The unemployment rate is not the only misleading economic indicator, though. Much of the economy’s quick bounce-back is attributable to federal bailout programs such as 2020’s CARES Act and this year’s American Rescue Plan which artificially infused the economy with trillions of borrowed dollars. The spending has prevented immediate catastrophe, but will reap future consequences — though not the ones some suspect, Walden says.

“A lot of people contact me and say, ‘Walden, didn’t we borrow this from the Chinese? Aren’t they going to want it back sooner rather than later?’ Or they say, ‘How can we pay this, adding all this to the (national) debt?’ Well, those are not the two problems.”

It’s not true that most of the trillions in borrowed funds used to shore up the U.S. economy came from foreign governments such as China. About two-thirds of it was borrowed from the Federal Reserve.

To supply such gargantuan sums, however, the Fed created new money — and that is problematic.

“Historically, when a central bank prints money at rapid rates, you have a rise in inflation in the future,” Walden said.

He was quick to qualify his warning, however.

“I’m not talking about hyperinflation,” he said, “but I do think that should be something on your radar screen. And if you’re a businessperson, plan for your costs going up a little faster.”

A succession of other concerns might follow from the government’s recent spending patterns.

“I think — and many economists think — the big cost to this is we have borrowed money from the future and used it now, which means that money is not going to be available in the future for spending and investment.”

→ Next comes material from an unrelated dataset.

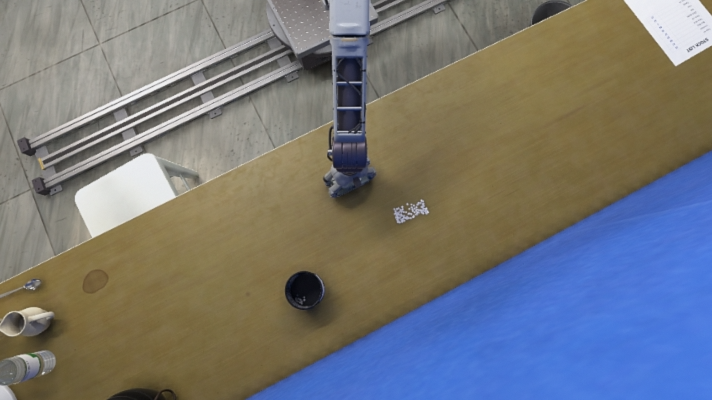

By some estimates, Walden said, the country’s future economy will grow about 10% slower than it would have had the pandemic not imposed such tremendous setbacks.

“So we had a trade-off here,” he said. “The question was, do we borrow from the future? Do we have somewhat slower growth in the future in order to save a big part of the economy today? In (my) personal view, that was the trade-off I would recommend making.”